It’s been quite a week for Ioanna Psiharis and Haakon Hanson.
On Monday, Psiharis and Hanson decided “enough already” and booked a 10-person pop-up wedding at a Richmond hotel on Valentine’s weekend, kicking their thrice COVID-cancelled original wedding plans to the curb.
And on Wednesday, the childhood sweethearts from Ladner - age 24 and 25 respectively, who’ve been together for eight years - discovered they were expecting not one baby, but two.
“I called the hotel three days ago to see if this weekend was available and they called me back right away,” said an excited Psiharis, who’s been engaged to Hanson since December 2018.
“Yesterday, we went in and saw the grand ballroom (at the Executive Hotel Vancouver Airport – on Westminster Highway) and loved it.
“And, we just found out yesterday we are expecting twins. It has been an incredible week.”
Psiharis told the Richmond News how the couple’s original wedding date of Sept. 14, 2020 - with a reception at Newlands Golf Club in Langley after a ceremony at a Greek church in Burnaby – was postponed in May due to the pandemic.
Their re-arranged date in November, at the same venues, was postponed in September, with no end to COVID restrictions on public gatherings in sight.
They went for third-time lucky on Feb. 13, 2021 but, realizing early in the year that it had no chance, the couple pushed it yet again, this time to the same date in February 2022.
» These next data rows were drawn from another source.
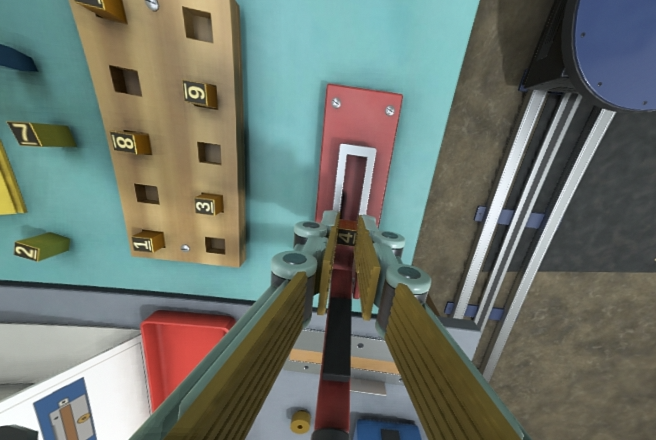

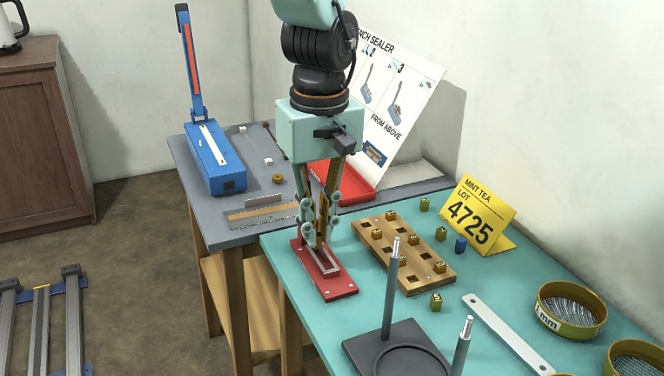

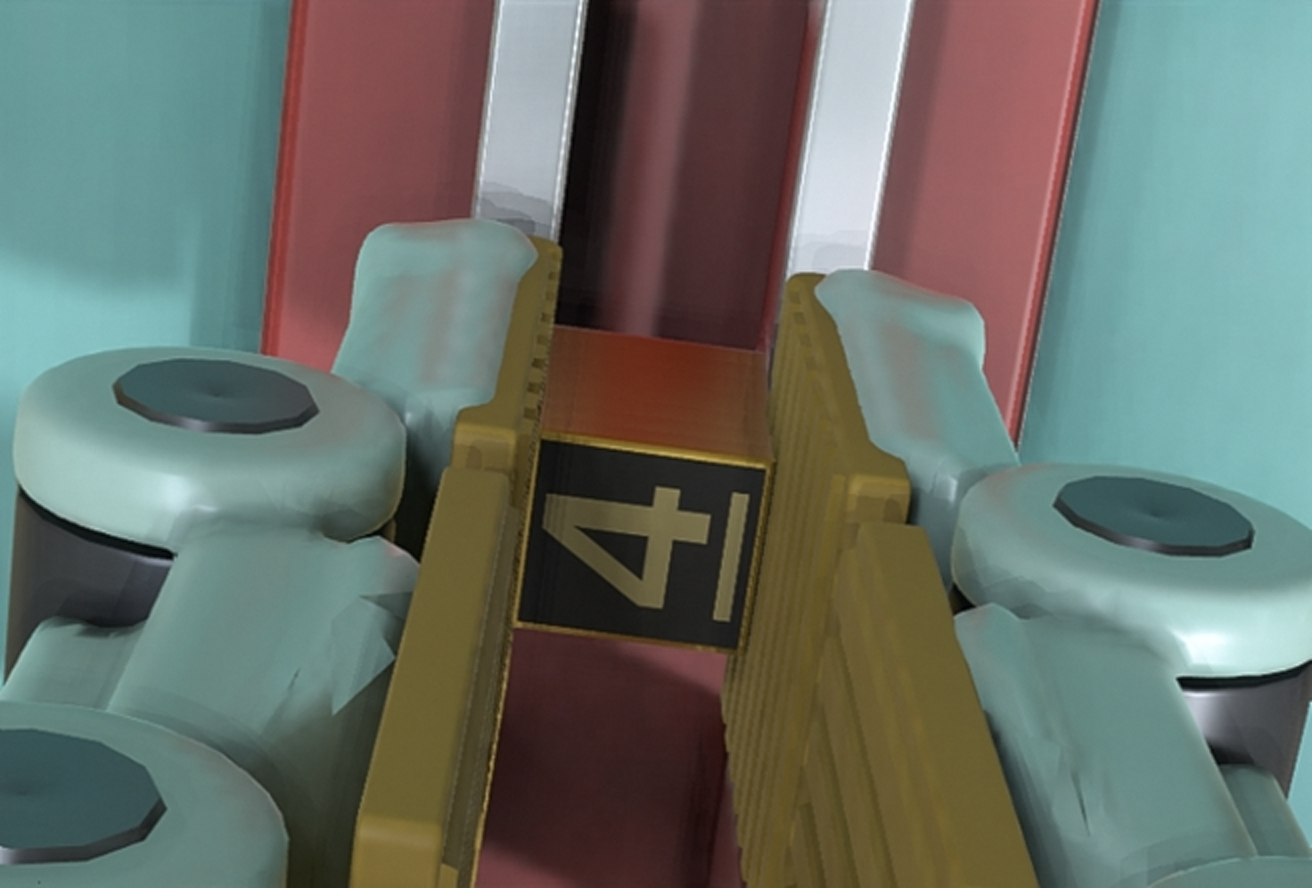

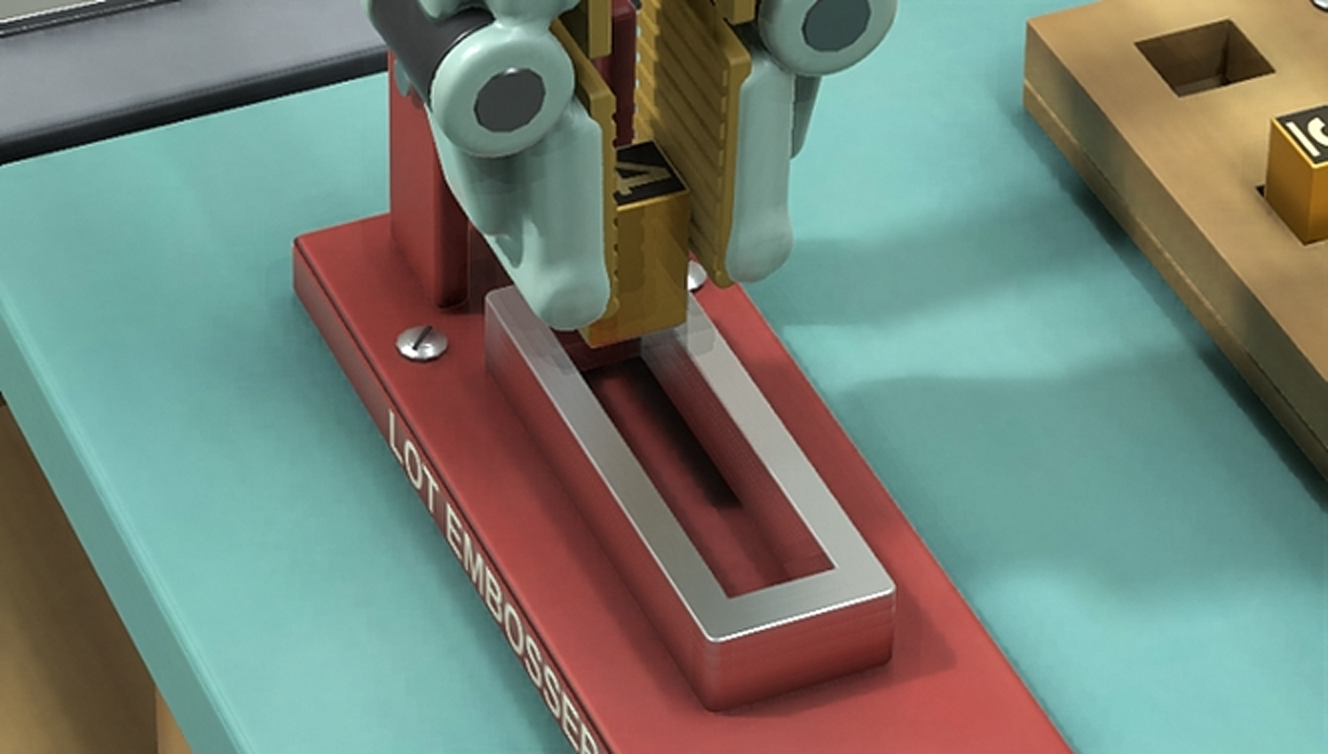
But only a few days ago, Psiharis learned from a friend about special 10-person pop-up weddings (as reported in last week’s News) being laid on by the Executive Hotel, event planners Event To.The.Nines and its partner Proline Events, which adhere to the public health orders.
“Honestly, we’ve lost so many people in the last year and, to be honest, we just wanted to get it over with at this point,” said Psiharis about the last-minute decision.
“Our parents are going to be there, our siblings are going to be there. God willing, in a couple of years we can have a bigger celebration. We just want to get married and be husband and wife.
“In the past year, everyone was focused on what we couldn’t do and not what we could do.
“And when we walked into the room in the hotel, everything just seemed right and we realized all the special moments that we hope to have would still be there.”
Psiharis said having the traditional large wedding with a big party “would have been great,” but COVID “has made us fine tune everything in life and everything that’s important to us is going to be in that room.”
As well as hurriedly making her wedding plans, and announcing her pregnancy, Psiharis had another little (or big) problem to sort out urgently – getting her wedding dress re-fitted, which is no mean feat considering she’s lost an incredible 250 pounds since June 2019.
“I haven’t had it altered for a couple of years, partly due to the wedding cancellations,” added Psiharis, who was laid off post-pandemic as a wedding coordinator for the cruise ship industry and had to call brides-to-be last year to tell them their big days were cancelled.
“Luckily we found someone today to take it in to get altered in time for Saturday.”